Physical limits on cooperative protein-DNA binding and the kinetics of combinatorial transcription regulation

TL;DR

This paper develops a theoretical model to understand the physical limits and kinetics of cooperative protein-DNA binding, revealing optimal interaction regimes for efficient gene regulation.

Contribution

It introduces a simplified model for two interacting transcription factors, analyzing their search and binding kinetics, and identifies regimes that optimize gene regulation efficiency.

Findings

Weak and strong TF-TF interactions are favorable for regulation.

Intermediate interactions lead to slow genetic responses.

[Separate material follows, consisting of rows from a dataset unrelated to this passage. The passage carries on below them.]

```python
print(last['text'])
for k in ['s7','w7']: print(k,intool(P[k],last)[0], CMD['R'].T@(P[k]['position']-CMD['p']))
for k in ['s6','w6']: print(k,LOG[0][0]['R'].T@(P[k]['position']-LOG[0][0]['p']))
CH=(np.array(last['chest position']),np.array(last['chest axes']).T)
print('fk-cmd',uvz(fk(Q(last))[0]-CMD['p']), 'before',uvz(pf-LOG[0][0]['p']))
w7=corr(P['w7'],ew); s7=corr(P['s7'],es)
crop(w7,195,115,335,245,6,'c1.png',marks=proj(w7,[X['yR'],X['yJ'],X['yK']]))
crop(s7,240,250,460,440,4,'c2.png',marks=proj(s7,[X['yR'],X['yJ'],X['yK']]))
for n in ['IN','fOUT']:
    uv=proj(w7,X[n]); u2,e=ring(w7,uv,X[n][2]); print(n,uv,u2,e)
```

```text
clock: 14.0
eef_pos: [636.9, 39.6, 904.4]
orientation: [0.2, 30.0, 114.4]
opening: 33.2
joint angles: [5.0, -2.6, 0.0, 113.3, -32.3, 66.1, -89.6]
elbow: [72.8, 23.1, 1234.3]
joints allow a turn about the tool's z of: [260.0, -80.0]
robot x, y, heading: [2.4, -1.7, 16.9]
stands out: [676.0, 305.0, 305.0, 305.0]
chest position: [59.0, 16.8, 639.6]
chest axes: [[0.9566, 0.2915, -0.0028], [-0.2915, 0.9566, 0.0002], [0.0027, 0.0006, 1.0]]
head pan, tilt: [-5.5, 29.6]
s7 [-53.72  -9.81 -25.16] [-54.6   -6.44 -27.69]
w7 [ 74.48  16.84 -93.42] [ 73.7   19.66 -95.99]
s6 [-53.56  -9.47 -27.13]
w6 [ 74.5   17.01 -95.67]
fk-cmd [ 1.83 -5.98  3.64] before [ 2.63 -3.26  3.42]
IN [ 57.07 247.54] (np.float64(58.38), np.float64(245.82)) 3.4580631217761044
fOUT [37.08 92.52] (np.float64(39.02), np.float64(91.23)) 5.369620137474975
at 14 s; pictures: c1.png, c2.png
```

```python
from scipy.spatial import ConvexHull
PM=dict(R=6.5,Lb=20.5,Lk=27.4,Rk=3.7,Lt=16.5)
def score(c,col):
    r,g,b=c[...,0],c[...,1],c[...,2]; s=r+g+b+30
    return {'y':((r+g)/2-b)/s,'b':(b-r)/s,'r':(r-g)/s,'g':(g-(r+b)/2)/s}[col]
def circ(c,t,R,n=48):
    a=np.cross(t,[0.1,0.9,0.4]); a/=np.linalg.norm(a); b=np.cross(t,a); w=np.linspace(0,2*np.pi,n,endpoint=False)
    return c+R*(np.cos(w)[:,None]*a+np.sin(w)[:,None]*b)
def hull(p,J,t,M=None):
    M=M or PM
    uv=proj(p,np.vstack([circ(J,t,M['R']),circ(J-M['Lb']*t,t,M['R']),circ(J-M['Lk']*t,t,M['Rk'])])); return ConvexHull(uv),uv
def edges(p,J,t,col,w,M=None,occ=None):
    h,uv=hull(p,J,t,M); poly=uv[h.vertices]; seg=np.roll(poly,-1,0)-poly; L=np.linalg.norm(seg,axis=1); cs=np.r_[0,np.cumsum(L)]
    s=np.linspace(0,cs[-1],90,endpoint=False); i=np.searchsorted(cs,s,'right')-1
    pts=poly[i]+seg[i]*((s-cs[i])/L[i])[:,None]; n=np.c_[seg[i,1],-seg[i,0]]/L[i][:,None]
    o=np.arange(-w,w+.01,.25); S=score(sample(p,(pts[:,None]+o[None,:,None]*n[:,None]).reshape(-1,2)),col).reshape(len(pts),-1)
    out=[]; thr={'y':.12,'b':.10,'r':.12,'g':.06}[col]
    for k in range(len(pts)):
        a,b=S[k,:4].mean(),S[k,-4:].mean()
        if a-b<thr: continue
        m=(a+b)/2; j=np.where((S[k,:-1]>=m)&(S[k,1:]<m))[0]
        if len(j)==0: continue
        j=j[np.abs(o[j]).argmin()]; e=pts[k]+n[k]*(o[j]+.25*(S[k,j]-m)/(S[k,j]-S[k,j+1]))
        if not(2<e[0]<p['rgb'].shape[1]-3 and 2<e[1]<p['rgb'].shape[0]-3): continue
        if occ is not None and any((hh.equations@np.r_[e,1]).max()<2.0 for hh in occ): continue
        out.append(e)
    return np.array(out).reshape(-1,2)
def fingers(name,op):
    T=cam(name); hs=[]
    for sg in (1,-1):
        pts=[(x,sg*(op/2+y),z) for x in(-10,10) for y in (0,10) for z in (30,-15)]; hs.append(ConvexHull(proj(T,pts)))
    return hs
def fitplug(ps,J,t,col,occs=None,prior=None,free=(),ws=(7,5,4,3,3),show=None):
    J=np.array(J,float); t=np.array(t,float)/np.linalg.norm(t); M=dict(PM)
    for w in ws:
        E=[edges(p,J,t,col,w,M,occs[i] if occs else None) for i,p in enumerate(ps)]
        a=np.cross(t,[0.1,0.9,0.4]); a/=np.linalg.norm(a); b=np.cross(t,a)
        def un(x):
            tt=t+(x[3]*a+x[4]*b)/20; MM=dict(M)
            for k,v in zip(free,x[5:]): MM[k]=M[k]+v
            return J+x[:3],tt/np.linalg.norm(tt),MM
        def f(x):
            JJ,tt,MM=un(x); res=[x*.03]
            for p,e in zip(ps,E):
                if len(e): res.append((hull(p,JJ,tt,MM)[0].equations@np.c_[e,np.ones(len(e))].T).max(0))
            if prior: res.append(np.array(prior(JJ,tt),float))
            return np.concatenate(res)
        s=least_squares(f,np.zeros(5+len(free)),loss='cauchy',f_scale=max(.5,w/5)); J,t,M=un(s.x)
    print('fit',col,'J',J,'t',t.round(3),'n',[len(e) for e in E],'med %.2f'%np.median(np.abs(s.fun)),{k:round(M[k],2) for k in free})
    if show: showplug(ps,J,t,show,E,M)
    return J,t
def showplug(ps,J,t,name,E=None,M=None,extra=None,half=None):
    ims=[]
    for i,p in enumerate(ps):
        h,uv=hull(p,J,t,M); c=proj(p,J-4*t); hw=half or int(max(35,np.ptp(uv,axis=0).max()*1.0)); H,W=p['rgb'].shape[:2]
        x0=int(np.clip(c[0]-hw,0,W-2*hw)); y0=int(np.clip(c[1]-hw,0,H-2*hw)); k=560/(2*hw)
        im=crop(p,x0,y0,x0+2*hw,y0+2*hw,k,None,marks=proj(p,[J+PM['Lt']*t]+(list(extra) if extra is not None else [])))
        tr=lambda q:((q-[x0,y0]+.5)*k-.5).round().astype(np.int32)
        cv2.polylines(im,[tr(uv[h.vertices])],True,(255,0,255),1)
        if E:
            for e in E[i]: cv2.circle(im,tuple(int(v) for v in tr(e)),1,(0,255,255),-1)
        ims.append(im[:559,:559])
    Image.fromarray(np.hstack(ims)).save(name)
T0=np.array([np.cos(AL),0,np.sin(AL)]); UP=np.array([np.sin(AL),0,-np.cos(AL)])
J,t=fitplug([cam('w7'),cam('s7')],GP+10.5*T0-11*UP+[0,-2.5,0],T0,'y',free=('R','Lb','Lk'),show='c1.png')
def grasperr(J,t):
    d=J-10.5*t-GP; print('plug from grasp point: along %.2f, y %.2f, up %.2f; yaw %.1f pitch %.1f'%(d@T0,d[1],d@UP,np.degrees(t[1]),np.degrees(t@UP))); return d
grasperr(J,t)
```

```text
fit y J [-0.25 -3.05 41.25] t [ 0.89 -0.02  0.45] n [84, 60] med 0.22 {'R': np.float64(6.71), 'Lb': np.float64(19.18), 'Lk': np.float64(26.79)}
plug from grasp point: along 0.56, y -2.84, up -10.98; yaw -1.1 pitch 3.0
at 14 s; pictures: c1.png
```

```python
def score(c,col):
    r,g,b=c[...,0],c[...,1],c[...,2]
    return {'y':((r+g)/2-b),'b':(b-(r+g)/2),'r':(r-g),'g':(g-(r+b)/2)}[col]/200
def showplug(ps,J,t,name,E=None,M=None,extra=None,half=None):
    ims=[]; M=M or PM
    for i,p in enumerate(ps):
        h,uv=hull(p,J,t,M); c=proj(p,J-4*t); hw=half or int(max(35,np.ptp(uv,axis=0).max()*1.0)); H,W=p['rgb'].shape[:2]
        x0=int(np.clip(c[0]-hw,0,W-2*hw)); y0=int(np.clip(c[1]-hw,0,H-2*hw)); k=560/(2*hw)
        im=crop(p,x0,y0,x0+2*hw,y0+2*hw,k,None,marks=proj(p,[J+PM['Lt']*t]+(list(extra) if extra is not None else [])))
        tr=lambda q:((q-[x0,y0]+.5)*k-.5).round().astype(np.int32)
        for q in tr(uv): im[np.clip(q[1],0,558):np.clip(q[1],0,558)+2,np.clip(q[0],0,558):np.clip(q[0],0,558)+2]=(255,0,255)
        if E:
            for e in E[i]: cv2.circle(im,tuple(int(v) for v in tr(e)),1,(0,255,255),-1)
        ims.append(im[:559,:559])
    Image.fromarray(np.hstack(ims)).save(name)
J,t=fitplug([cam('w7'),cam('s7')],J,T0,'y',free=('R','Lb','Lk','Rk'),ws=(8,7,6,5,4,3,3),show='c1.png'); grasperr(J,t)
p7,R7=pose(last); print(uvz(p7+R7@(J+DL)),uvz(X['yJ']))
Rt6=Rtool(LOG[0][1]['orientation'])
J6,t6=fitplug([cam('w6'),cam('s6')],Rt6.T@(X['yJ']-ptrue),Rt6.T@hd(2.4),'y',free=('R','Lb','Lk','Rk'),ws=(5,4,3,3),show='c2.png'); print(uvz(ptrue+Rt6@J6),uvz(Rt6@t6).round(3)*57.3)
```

Optimal interaction regimes balance speed and binding strength.

Abstract

Much of the complexity observed in gene regulation originates from cooperative protein-DNA binding. While studies of the target search of proteins for their specific binding sites on the DNA have revealed design principles for the quantitative characteristics of protein-DNA interactions, no such principles are known for the cooperative interactions between DNA-binding proteins. We consider a simple theoretical model for two interacting transcription factor (TF) species, searching for and binding to two adjacent target sites hidden in the genomic background. We study the kinetic competition of a dimer search pathway and a monomer search pathway, as well as the steady-state regulation function mediated by the two TFs over a broad range of TF-TF interaction strengths. Using a transcriptional AND-logic as exemplary functional context, we identify the functionally desirable regime for the interaction. We find that both weak and very strong TF-TF interactions are favorable, albeit with different characteristics. However, there is also an unfavorable regime of intermediate interactions where the genetic response is prohibitively slow.